Se é verdade que precisamos navegar em águas mais profundas (Lc.5,4) na busca de alcançar mais resultados e atingir determinados objetivos, buscando novos desafios e superando adversidades passadas, não vamos nos limitar a “jogar conversa fora” apenas para os boleiros, nos atrevendo tentar chegar a outros mortais.
Desgraçadamente vivemos em um mundo desigual, desumano, frio, calculista e indiferente, rodeado por todo o tipo de mazela social em que o Estado se apresenta como autor de violências institucionais em quantidades e qualidades, em pleno século XXI. Vige Maria…
Adianta falar da Constituição Cidadã, avançadíssima, mas não respeitada? Das Constituições dos Estados e Distrito Federal e das Leis Orgânicas de nossos Municípios brasileiros? Das Leis Complementares, Estatutos e uma parafernália de normas complementares? Funcionam? São fiscalizados? Olhemos a nosso redor. Tristes constatações …
No país da corrupção, da falcatrua, da picaretagem, do “proteger” figurantes do nosso lado, do jeitinho brasileiro, do faz de conta, há instituições e segmentos sociais que minimizam o sofrimento de uma massa de desiguais, de párias da sociedade, dos menos favorecidos pela sorte. Sim, existem e são merecedores dos maiores encômios.
Muitas de nossas Igrejas, independente do credo; associações; fundações; algumas ações institucionais; programas envolvendo responsabilidade social de determinadas empresas, etc, desenvolvem ações que procuram dar dignidade ao ser humano ou mesmo resgatando dignidades até então perdidas.
O exemplo da lenda do pequeno passarinho que se dedicou à tarefa de transportar água no bico para combater incêndio na floresta ao argumento de que “estava fazendo a parte que lhe cabia”, indiferente da zombaria dos maiorais, é oportuna e deve ser recepcionada.
Governador Valadares e seus moradores de rua; suas cracolândias, em especial a da proximidade do mercado municipal e a da praça da estação; a crucial situação das instituições de longa permanência de idosos (associação Santa Luzia, Lar dos Velhinhos e Fundação Dona Zulmira); das instituições que abrigam dependentes químicos; o desafio de uma cidade impregnada de buracos; a revoltante e degradante situação prisional dos estabelecimentos situados na Comarca: e … muito mais.
O que fazer? Participar, interagir, atender aos chamamentos advindos de setores sérios e comprometidos de nossa sociedade e que visam apenas “fazer o bem”, sem olhar aquem. Ou quedar-se, omitir-se?

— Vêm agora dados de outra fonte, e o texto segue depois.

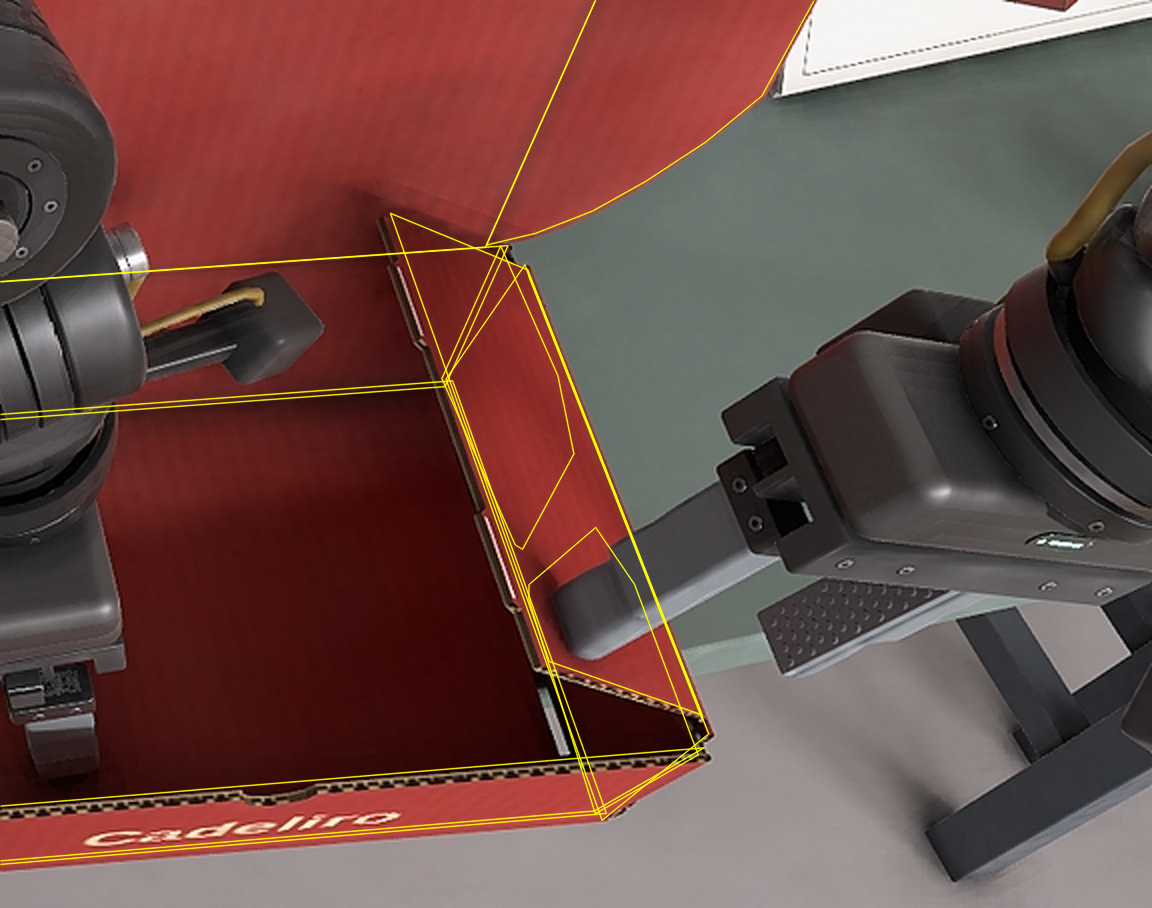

Tá bom assim, meu caro Bolivar?
“Vinde a mim todos vós que estais cansados e fatigados sob o peso de vossos fardos e eu vos darei descanso. Tomai sobre vós o meu jugo e aprendei de mim. O meu jugo é suave e o meu fardo é leve(Mt 11,25-30)”. Tenhamos fé. Acreditemos.
De forma ordeira e civilizada, sem arruaças e politicagem, mas praticando a real e verdadeira “política”, advinda do Latim “politicus”, com o único objetivo de organizar a vida em sociedade e o bem comum, podemos e devemos sim nos envolver, de marcar presença e de nos posicionar.
Cada um sabe do que é capaz. Do que sabe e pode fazer. Basta querer; querer é poder. Dizer que “não tem tempo” não se sustenta. Tempo é questão de preferência. O pouco feito com amor se torna grande na justiça divina.
Olhe a seu redor. Na sua família, na sua comunidade, no seu ambiente de trabalho, em sua igreja, na sua associação de bairro, no chamamento da sociedade civil organizada. Há desafios para todos os gostos.
No Projeto Pingo D’Água, voltado para a prática de pequenas ações solidárias, com suas dificuldades, barreiras e limitações, há espaço para os homens de boa vontade, de coração aberto e que buscam a preservação da dignidade humana. Portas abertas …para todos.
(*) Ex atleta
N.B. 1–Quanto dona FIFA, dona CBF e as grandes potências futebolísticas deste mundão de Deus contribuirão para a Venezuela e sua gente sofrida? E os decantados “craques”, em especial os brasileiros, silêncio sepulcral? O VORCADO não vai poder ajudar…desta vez.
N.B .2 – Nilton dos Santos, Mauro Ramos de Oliveira, Gilmar dos Santos Neves, Waldir Pereira, Carlos Alberto Torres,Wilson da Silva Piaza, Gerson de Oliveira Nunes, José Ely de Miranda, Hilderaldo Luiz Bellini … e outros tantos. Hum…, verdadeiramente craques elíderes que se impunham dentro dos gramados. Estão explicadas as velhas e saudosas conquistas.